The trend of gay men soliciting nudes on their birthday speaks to the unique nature of gay friendships, but also plays into a social media culture that rewards humor, according to Tom Roach, who teaches gender and sexuality studies at Bryant University in Smithfield, R.I.

“I think it’s basically a provocation and a challenge, but in a campy way — it has a certain ‘wink, wink, nod, nod’ feel to it,” said Professor Roach, who has written books on queer friendships and digital relationships. “I don’t think people are sincerely, desperately seeking nude pictures of their friends. I think they’re doing it to be provocative, to be like, ‘Look at how shamelessly sex-positive I am!’”

In many parts of the country, it is not uncommon for gay people to have a more relaxed attitude toward sex, including alternatives to monogamy such as open relationships, and many gay friendships begin as casual sex encounters. A 2022 study also found that 85 percent of respondents who were in same-sex relationships had formed romantic partnerships out of friendships, while only 68 percent of all respondents said they had taken the “friends-to-lovers pathway.”

Gay men, of course, are not a monolith. But given the community was born out of a shared sexual attraction to men, Professor Roach said, it doesn’t surprise him that friendships between gay men today “don’t play by the same rules” as others.

In addition to cellphone cameras making it far easier to quickly snap and send a racy photo, social media apps like Instagram and X — the platform formerly known as Twitter — allow users to curate private lists of “close friends.” For many gay men, the feature can be used to ensure that an open call for birthday nudes reaches only a carefully selected audience — one excluding straight friends and colleagues.

Some of these behaviors mimic well-established practices on hookup apps, where the trading of sexually explicit images can be de rigueur. “It’s also importing some of the norms of Grindr into other platforms that don’t necessarily traffic in nudes,” Professor Roach said. “It’s kind of like worlds colliding.”

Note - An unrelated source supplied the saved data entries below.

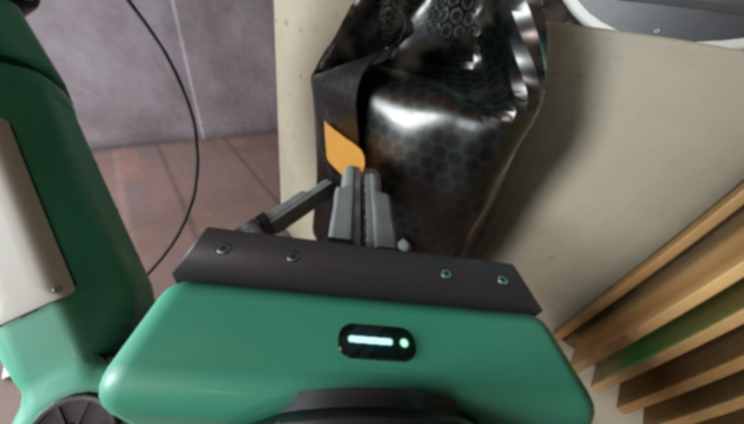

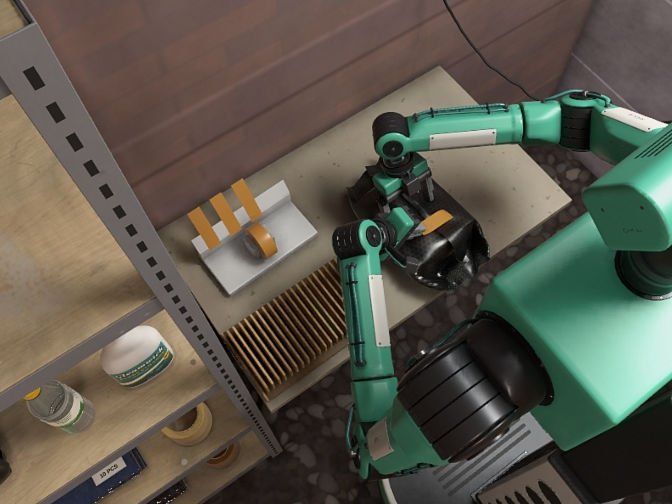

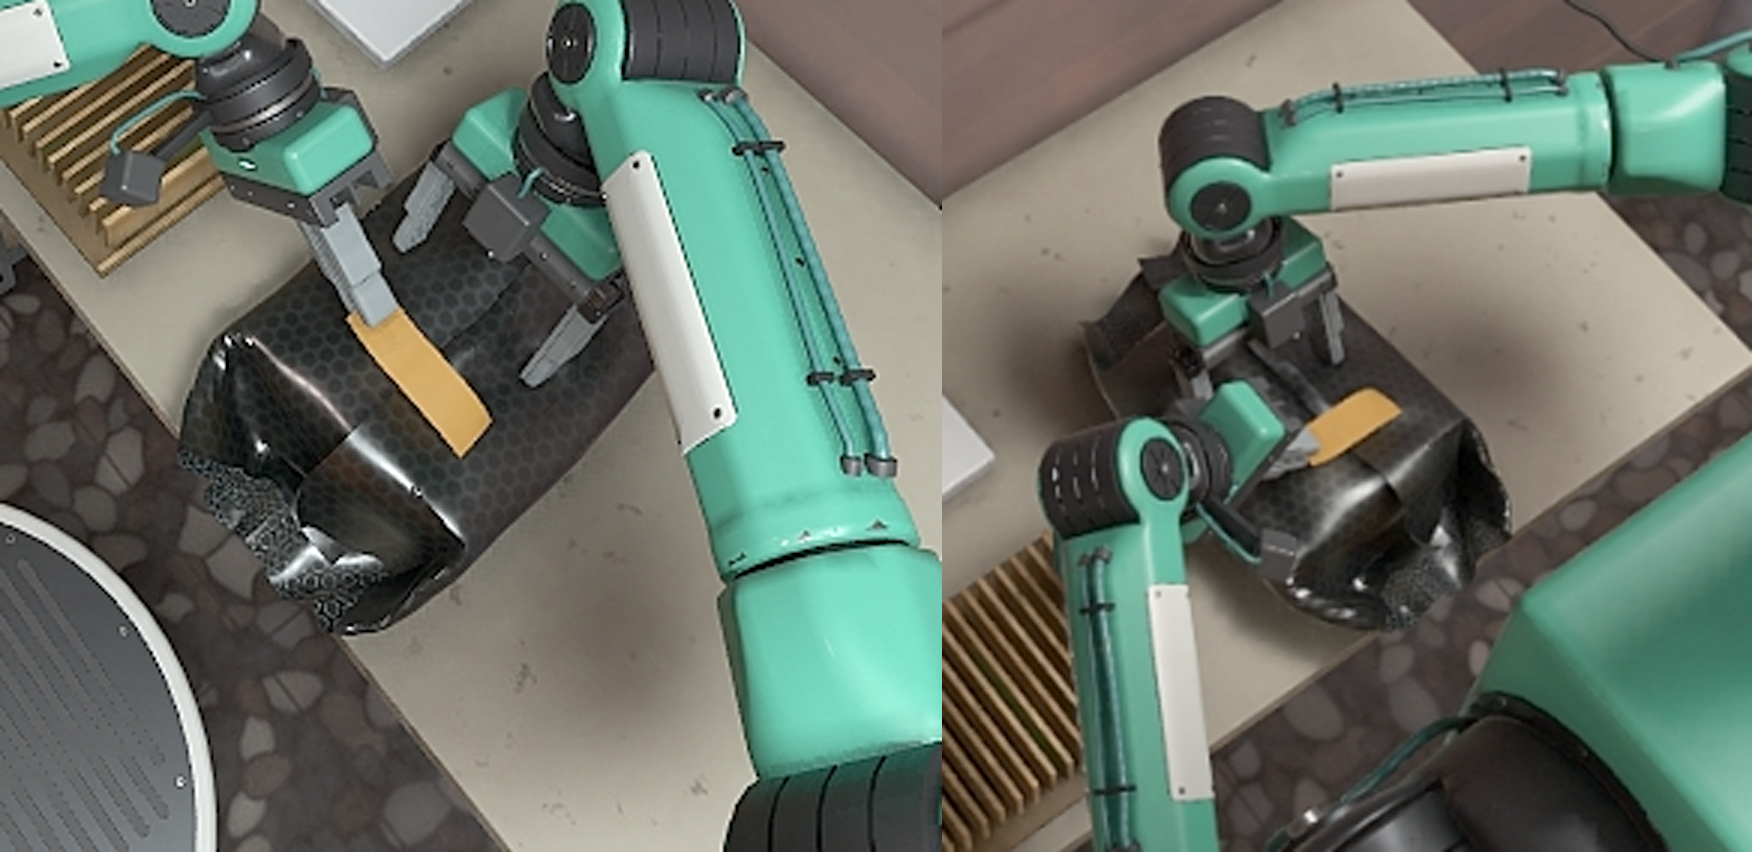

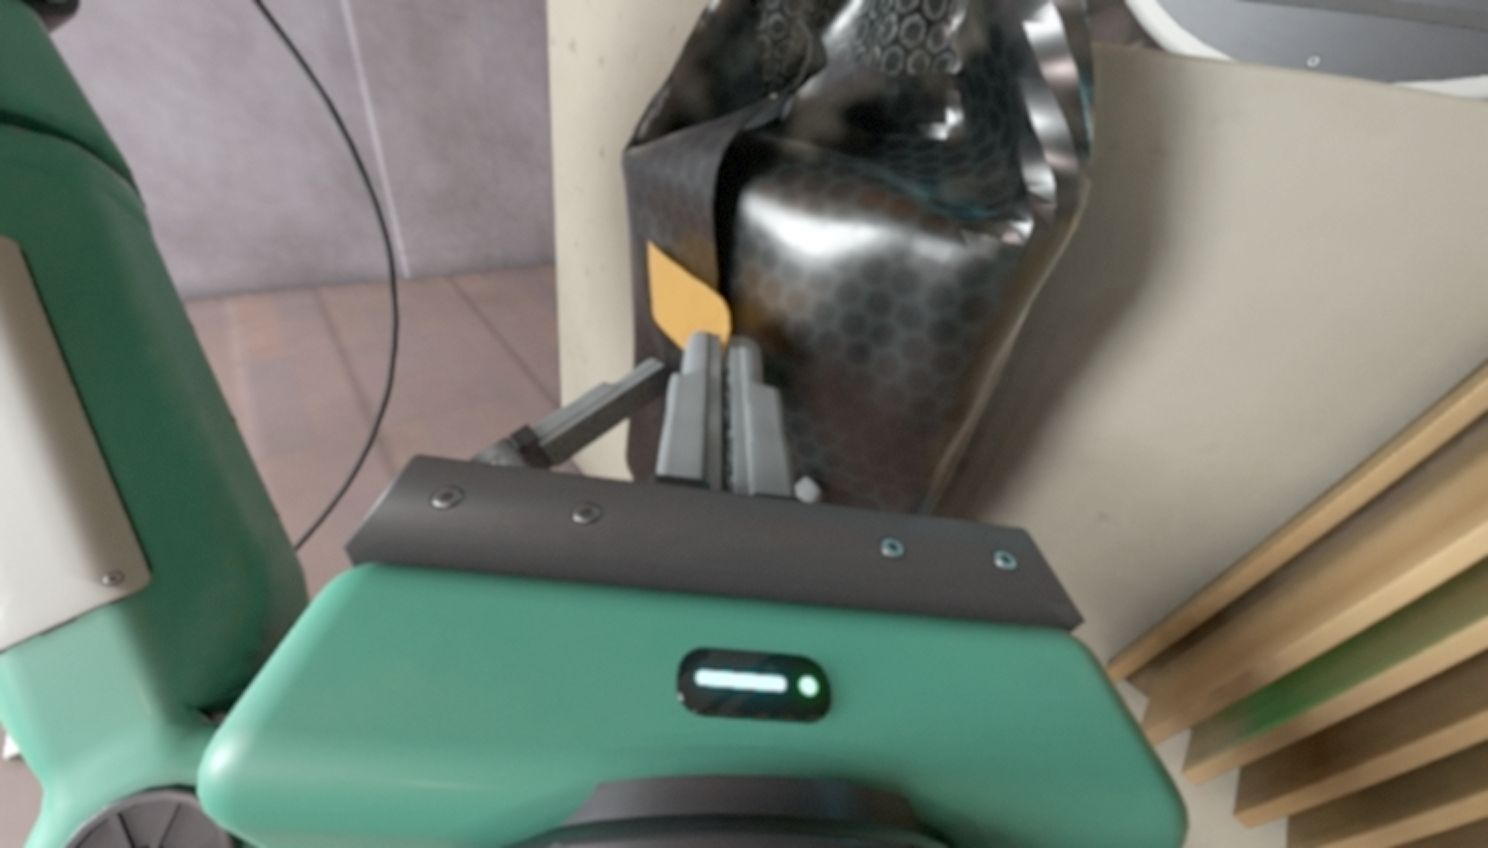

A birthday can also pose an opportunity for someone ordinarily too shy to solicit nudes to do so in a socially sanctioned way, while the messages themselves can function as an all-purpose declaration of consent for others to shoot their shot in the most risqué way possible.

“It really feels like a way of publicly doing so where the shame will just be slightly less,” said Manuel Betancourt, 38, the author of “The Male Gazed,” a collection of essays on thirst traps and queer longing. “Then, it can be a door, or it can be a window, or it could be sort of an opening into something else.”

The decision to send a birthday nude is often predicated on feelings of attraction, but it’s not always about seeking sex. Jake Niemeyer, a 32-year-old television editor in Los Angeles, said he had sent birthday nudes to online acquaintances as far away as Scotland with no expectations of physical intimacy.

“There’s next to no chance I will ever see this person in-person,” Mr. Niemeyer said. “But still, I find them attractive, they say they find me attractive and that’s kind of a nice feeling. It’s a safe way for both of you to have a micro sexual interaction.”

In a group that often celebrates and rewards idealized muscular bodies, leading some gay men to develop body-image issues, the act of swapping nudes with trusted friends can actually prove to be deeply affirming.

“It’s very body-positive,” said Zachary Zane, 32, a bisexual sex columnist. “You feel sexy, you feel affirmed, you feel validated and loved by your friends. It’s not an invitation to hook up; it’s more so us actually just supporting each other and showing each other love.”

The pandemic isolation of 2020 may have fueled the sharing of nude images among gay men who felt cut off from one another. For Mr. Drake, the choreographer, those fearful months made him worry less about whether his nude images were floating around online. Alone for several months with just his phone for company, he also found important intimacy in trading nudes with friends.

Having an online outlet for sexual expression “was actually a little lifesaving for me,” Mr. Drake said. “A lot of people will call it toxic, but I don’t think it’s toxic. I think it’s really life-affirming.”